IF only I move out earlier~

Just simple outings, having lunch together, sit down and 38 together....
All of these touched my heart alot.
Praying that all these precious feeling don't disappear....
Lets just live my last sem well :)

Oh ya, living outside make me realise many other thingy:

1) U MUST LEARN HOW TO COOK!!

Suddenly got so interested in cooking, although I just cooked egg and Maggi Mee so far xD
Gambateh ya! You can do it!

2) A POSITIVE ATTITUDE IS A MUST~

S.M.I.L.E. everyone!!

Happy Chinese New Year =)

Sunday, December 26, 2010

Ding Dong~


24/12/2010



虽然还在适应中,但我会记住这个日期的 :)



就这样继续吵吵闹闹吧,!听见了吗?=p





P/S:谢谢所有之前“鼎立相助”的朋友,不管是真的要帮忙还是太鸡婆了 ;)

回柔佛去

这次的假期特别有意义:

[ 我和我妹妹两个人居然就这样搭巴士到柔佛去照顾我公公和婆婆俩人 ]

以往啊,只有每年新年才会回去一次。
头一次只有我们两个人回去,还真是有点奇怪,而且也有点怕怕。
毕竟以往要是面对他们词穷的时候,总可以找妈妈或其他人当救星~

第一晚

因为巴士坏了,结果我们差不多九点才到公公家,
却发现公公婆婆也还没吃 - 他们在等我们一同吃晚餐。
那一刻,心猛地抽了一下。


第二天

我和妹妹一同打扫家里,再次发现家里肮脏的不象样 - 像没人住的那样
满天满地的壁虎大便,到处都不满了灰尘
我一直在想:究竟他们两个是怎么在这种环境下活着的呢?难道没发现这些污垢吗?
但事实上,他们懂,却因为无法亲手打理家里,只好装作不懂。
这似乎比真正的不懂还来得更难受。
我和妹妹,再次由衷地同情起公公婆婆。
然而,为了迎接我们两个,公公很费心地准备三餐,有鱼有肉有菜,
通常不会出现在他们平时菜谱里的东西都有了,
感动,不在话下。


第三天

我们帮忙在油棕园施肥,帮忙在后院的小田地里拔草。
这些活儿,他们都干不起了。
然而我没想到,八十六岁高龄的公公居然还会作弄我,还叫我“傻仔!”
但是,我听见公公发出了哈哈哈的笑声,
心想:搞不好,今年就这么一次,他有机会这样开怀大笑吧?
这时,当个傻仔也愿意。


和他们相处了三天下来,发现其实他们真的很需要人陪。
哪怕只是坐在那里静静不出声,细听他们想说的一切,他们也很满足了。
记得我们要走的那天,公公婆婆都很舍不得我们。
原本打算早上离开的我们,却一直留到了两点多才离开。


公公婆婆等着吧,新年我们会再回来的! :)

Thursday, December 9, 2010

家庭大出游

觉得今天是个有意义的一天,所以选择了用华语来表达 :)


今天,和全家人一起浩浩荡荡地出发去了Mid Valley。
也许对你们来说,这个地方不算陌生,甚至厌倦,
但对我们家来说,就不一样了。
平时的阿妈,总是忙于工作,要她多休息或放假,却总是不听。
难得她提出说要带我们出去走走,对我们四姐弟来说,能不是件令人振奋的事吗? :)


在我们家,就是不一样。
至少对我来说,就是那么的不一样。
对很多人来说,和父母出去,吃饭要他们付钱是件理所当然的事。
可是在我们家,我和二妹通常是自付的,也许是比较大的关系吧~ 而且额外的东西也是自付哦
但今天,妈妈却抢着说要付我们的饭钱。
就为了这么一件区区的小事,我在我妈的脸上看到了一位身为母亲的骄傲。


不知道为什么,那一刹那,我为我有这个家而感到骄傲。
即便我们不是最有钱的,家里那辆破车也应该没人想偷,妈妈也不是什么上流社会,
我却愿意挽着她的手,告诉全天下:

她是我妈妈。

我们就这样看了一部电影,到处晃啊晃,就回家了,哈哈 =p
你问我开心吗?
:)

全世界都换不回我的家人


人总是要经历过事情才懂得珍惜 :)

Wednesday, December 8, 2010

Finally~

Finally, I'm back to my old paradise :)
I can't believe how long I left my darling here, comparing to before where I can constantly update everyday~

Yeap, college life definitely suits the word BUSY.
I wonder if I'm just the one who thinks or feels so, but seriously as a HELP student, the workload can kill me sometimes :/

Notes
Assignments
Term papers
Quizzes
Exams

YET, thats not the really thing that could kill me.
I know my problem is because of my lousy time management, and that can be fixed.

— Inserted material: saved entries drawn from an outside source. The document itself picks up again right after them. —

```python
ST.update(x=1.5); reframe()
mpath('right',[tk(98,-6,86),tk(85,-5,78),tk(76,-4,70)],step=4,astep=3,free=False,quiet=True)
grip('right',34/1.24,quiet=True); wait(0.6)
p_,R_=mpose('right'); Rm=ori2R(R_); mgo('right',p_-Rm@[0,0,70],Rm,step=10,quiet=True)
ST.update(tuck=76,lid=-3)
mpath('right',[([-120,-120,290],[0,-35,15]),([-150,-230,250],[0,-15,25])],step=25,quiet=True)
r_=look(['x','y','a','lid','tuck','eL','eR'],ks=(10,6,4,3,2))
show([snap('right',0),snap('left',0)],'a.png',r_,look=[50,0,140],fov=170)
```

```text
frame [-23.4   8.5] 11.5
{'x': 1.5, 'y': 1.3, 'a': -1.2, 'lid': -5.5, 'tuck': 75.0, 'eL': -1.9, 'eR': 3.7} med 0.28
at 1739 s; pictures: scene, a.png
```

But the true thing that could actually kill me is RELATIONSHIPS.
I realised that, I just can't be my old self anymore.
Being the true me - I get rumours and ignores in return.
Almost everything I did can mean something else to others, even though it's just small thing that I never, ever think that it can be misinterpreted or particularly, distorted to that way.

College is a small society, SERIOUS.
I do learn a lot from it~

But the point is, I'm not here to fret about it.
But i admit, it's hard to go through all he disappointments and self doubts.
U may say or think anyway u like, but still, I'm still me.
It's funny to think that because of those rumours, I even think of closing my blog before, just in case they found it and talk bad about it. Crazy huh?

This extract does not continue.